FHA 203(k) Standard Loans
FHA 203(k) standard loans are for home improvements that cost more than $5,000, but not more than $35,000. Credit scores of 500 and higher are eligible, but this loan involves refinancing your existing mortgage to an FHA 203(k) loan and rolling the cost of your roof into the new mortgage. You'll also need at least a 3.5% down payment, which increases to 10% if your credit score is below 580.
FHA Title I Loans
This type of loan is more likely to be approved quickly, especially if you have $7,500 or less to borrow. These loans are unsecured, but any amount over $7,500 is secured by your home. The maximum amount you can borrow is $25,000, and you'll have up to 20 years to pay it back, making it a nice option if you're looking for low payments. To qualify for this loan, you'll have to have a debt-to-income ratio of less than 45%.
Cash-Out Refinance
This option is similar to the government's FHA 203(k) loan because you'll end up rolling your roof costs into your mortgage amount. The nice aspect of this type of financing is that you won't have to worry about making an extra payment on your roof loan. You'll simply pay your mortgage every month, which will also cover the amount you borrowed for your roof. Additionally, you'll probably get a lower interest rate than through other options as well.
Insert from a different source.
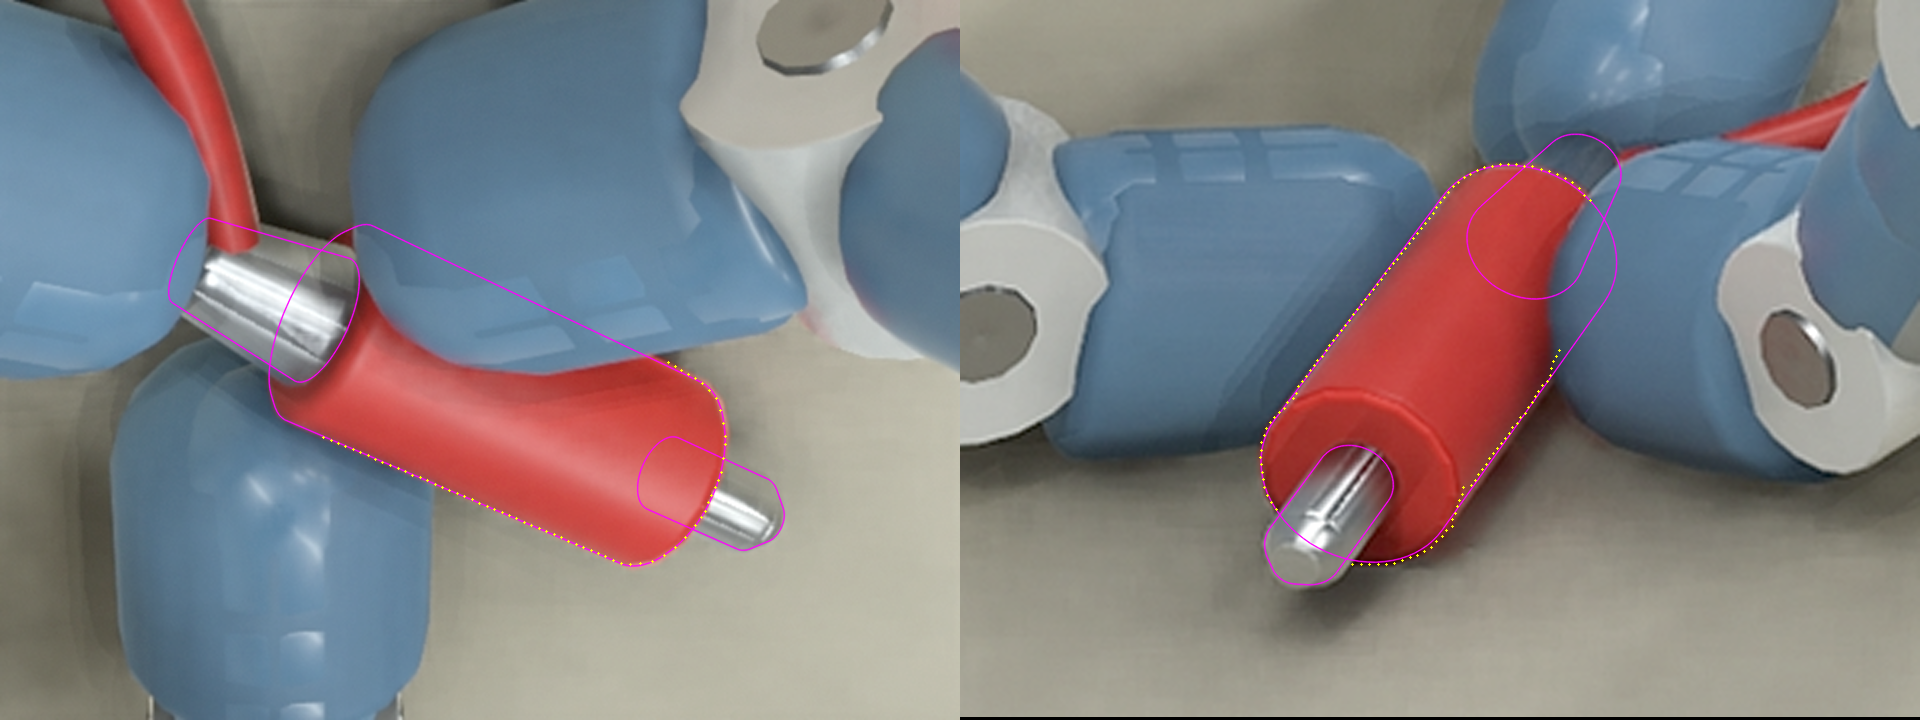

There are a couple of disadvantages to this financing option, though. One is that it'll take time to refinance your home. The average time for a refinance to be fully complete is 45 days, so if you need your roof installed right away, this is not a good choice. Additionally, as with home equity loans and HELOCs, your house is your collateral for the money you're borrowing. If you have issues paying it off, you could lose a lot more than a roof.
As you can see, there are quite a few options to help you afford a new roof. Now, what you need to do is determine which option works for your financial needs and your immediate roofing needs. You don't want to wait to get financed if you need a roof immediately, so financing through your roofing company is the option most likely to get your job done soon.